“Prayer is not for getting what we want, but rather for
bending our wants toward what God wants.” (Stanley Hauerwas)
Wanting is one of the
strongest drives in our nature. The Lord's Prayer recognises this. Our wants can be as daily as bread, as needful
as forgiveness, as desperate as a cry for deliverance from whatever might hurt
and harm us. We want the material things we need to live; we want to have
satisfying relationships with other people; we want to be kept safe and to live
as well as we can. And at times we live as if achieving all that was entirely
up to us.
But each of these wants is part of basic prayer. We pray to
God for what we need to live our lives – bread to nourish our bodies, the
security of home, enough money to provide what’s needed, a job to give us a
place and a purpose. We pray to God about marriage, friendships, family
relationships, people we work with, neighbours. Time and again these
relationships need to be salvaged, renewed, cleansed, recycled.

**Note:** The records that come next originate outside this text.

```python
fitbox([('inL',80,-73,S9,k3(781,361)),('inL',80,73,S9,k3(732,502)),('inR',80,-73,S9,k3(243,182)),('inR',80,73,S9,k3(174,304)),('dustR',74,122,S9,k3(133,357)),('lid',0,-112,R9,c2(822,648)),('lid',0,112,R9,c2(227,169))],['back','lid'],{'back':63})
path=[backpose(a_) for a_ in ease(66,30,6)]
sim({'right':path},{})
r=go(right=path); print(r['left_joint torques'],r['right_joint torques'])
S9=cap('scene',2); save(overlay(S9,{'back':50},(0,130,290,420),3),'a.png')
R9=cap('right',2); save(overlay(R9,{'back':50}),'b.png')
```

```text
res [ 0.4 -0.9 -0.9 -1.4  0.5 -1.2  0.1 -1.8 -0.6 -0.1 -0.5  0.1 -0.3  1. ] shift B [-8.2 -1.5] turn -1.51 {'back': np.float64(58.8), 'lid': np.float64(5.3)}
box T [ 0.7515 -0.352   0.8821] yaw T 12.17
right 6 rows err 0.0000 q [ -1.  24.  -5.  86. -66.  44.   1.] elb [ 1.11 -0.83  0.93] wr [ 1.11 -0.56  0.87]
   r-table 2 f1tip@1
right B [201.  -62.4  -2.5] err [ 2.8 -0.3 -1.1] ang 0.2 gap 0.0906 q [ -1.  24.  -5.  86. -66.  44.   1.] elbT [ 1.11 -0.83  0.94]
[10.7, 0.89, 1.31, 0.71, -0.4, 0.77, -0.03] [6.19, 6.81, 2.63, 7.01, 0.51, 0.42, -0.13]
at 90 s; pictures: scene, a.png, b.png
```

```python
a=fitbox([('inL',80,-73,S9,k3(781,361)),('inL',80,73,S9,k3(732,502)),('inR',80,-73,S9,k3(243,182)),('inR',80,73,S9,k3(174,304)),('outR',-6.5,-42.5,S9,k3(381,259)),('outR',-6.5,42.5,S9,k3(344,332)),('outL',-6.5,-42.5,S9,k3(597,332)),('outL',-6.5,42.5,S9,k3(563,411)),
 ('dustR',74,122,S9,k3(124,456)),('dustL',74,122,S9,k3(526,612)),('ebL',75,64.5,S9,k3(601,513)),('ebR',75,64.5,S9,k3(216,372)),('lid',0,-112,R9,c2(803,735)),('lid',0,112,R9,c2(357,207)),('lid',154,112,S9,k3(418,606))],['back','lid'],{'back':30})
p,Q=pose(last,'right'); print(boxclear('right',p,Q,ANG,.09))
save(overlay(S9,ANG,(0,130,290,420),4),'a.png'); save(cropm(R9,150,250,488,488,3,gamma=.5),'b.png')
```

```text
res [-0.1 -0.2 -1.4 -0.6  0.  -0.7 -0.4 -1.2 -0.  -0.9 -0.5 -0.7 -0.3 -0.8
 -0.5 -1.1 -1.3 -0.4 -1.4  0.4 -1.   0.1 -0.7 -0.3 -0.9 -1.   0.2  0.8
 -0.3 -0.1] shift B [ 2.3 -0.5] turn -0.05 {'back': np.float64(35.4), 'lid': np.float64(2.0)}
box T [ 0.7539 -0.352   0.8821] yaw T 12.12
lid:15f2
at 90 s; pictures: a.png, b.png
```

That same prayer deals with needs as well as wants: forgive us when
we get it wrong, as we forgive those who get it wrong with us. In life there are alos givens, those circumstances that come to us, or at us. So we pray to God
about those experiences that test our integrity and our faith, that face us
with hard choices, when it’s easier to do wrong than pay the price for doing
right. So we bring our wants to God; often we want, mostly we need, those things we can’t live without,
or at least can't live well without – bread, forgiveness, strength to survive the traps and tests and temptations of life that often feels way too complex, demanding and confusing.
The Lord's Prayer is a remarkably clarifying agenda to start, and end, each day.
The photo looks towards Stirling from Gartmore – the sense of space and distance help put this small person in perspective!